Fig 6. JIB-04 increases Tat K63Ub and proteolytic destruction.

(A) Left, immunoblot analysis of HIV-1 Tat expression in 2D10 cells exposed to DMSO, JIB-04, MG132 or JIB-04+MG132. Cells were pre-treated with or without TNFα (10 ng/ml) for 16 h. The COP9 signalosome complex subunit 3 (Csn3) served as loading control. Right, qRT-PCR analysis of Tat, GFP and Env mRNA levels in these cells. Values shown in the Y-axis were normalized to mRNAs from 2D10 cells without TNFα-stimulation. (B) Dual-Luc (HIV-LTR-Luc/SV40-Renilla-Luc) reporter gene analysis in FLAG-Tat101 transfected HeLa P4 cells. Left, immunoblot analysis of FLAG-Tat101 protein levels in cells treated with DMSO or 2 μM JIB-04. Right panels show dual-luc reporter gene activity in these cells. Significant differences between HIV-Luc activity treated by DMSO or 2 μM JIB-04 were calculated by Student’s T-test (*p<0.05, **p<0.005, ***p<0.0005). (C) Dual-Luc reporter gene analysis, as in part B, in Tet-on-Tat-off HeLa cells. Left, immunoblot analysis of HA-Tat86 protein levels in 2D10 cells treated by DMSO or 2.5 μM JIB-04. Right, dual-Luc reporter gene activity in these cells.

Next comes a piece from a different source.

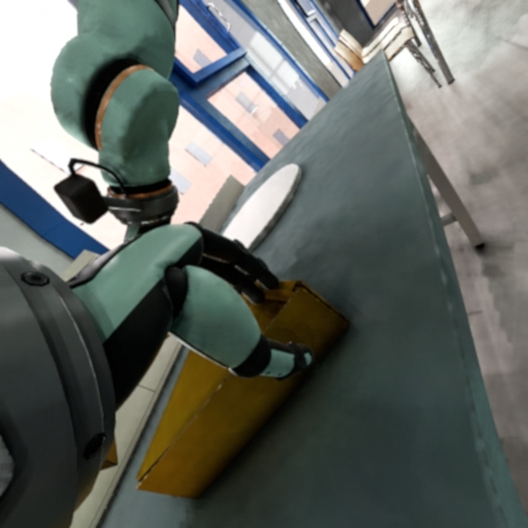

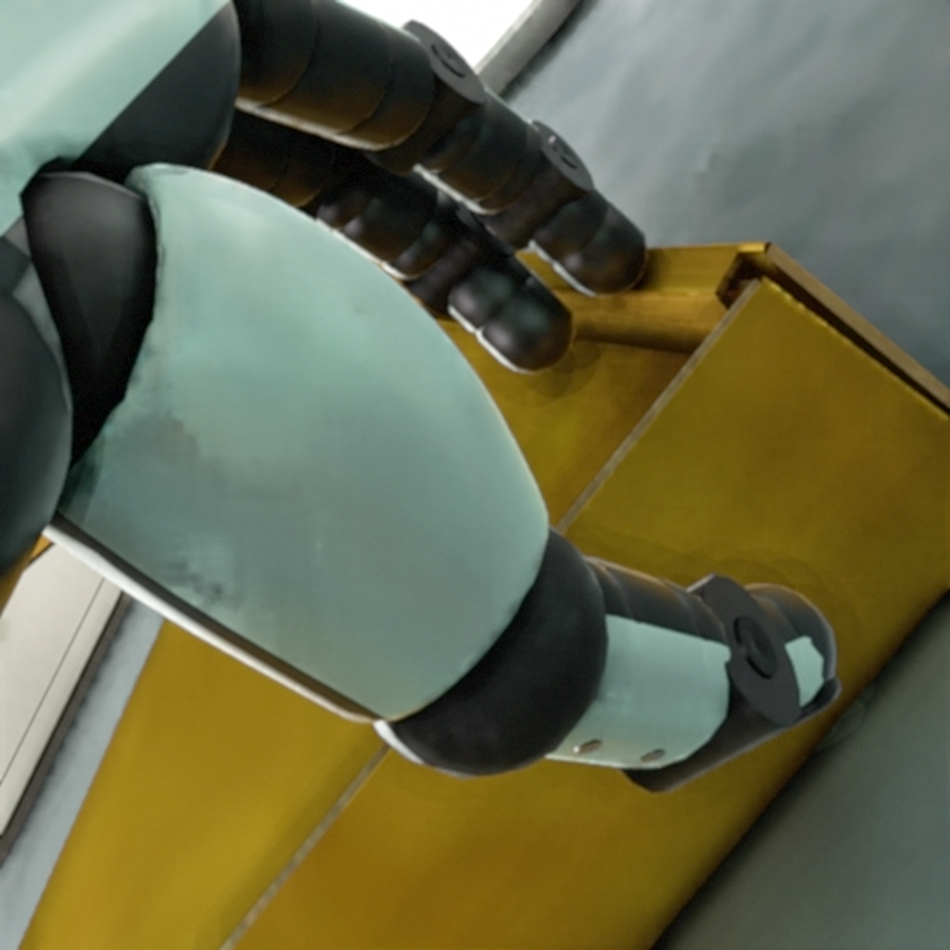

Significant differences between HIV-Luc activity treated by DMSO or 2.5 μM JIB-04 were calculated by Student’s T-test (*p<0.05, **p<0.005, ***p<0.0005). (D) Analysis of the effect of JIB-04 on endogenous Tat K63Ub levels in HeLa cells. HIV-1 Tat was immunoprecipitated from lysates of HeLa cells exposed to DMSO or JIB-04 (1 μM and 3 μM), and endogenous ubiquitylation was monitored using the antisera indicated to the left of each panel (HC = antibody heavy chain). (E) Immunoprecipitation of FLAG-Tat-101 from lysates of HeLa cells treated with DMSO or JIB-04 (1μM and 3μM). Ubiquitination of FLAG-Tat-101 in the presence of ectopically expressed HA-ubiquitin-WT, HA-ubiquitin-K63-only or HA-ubiquitin-K48-only was assessed using anti-HA antisera.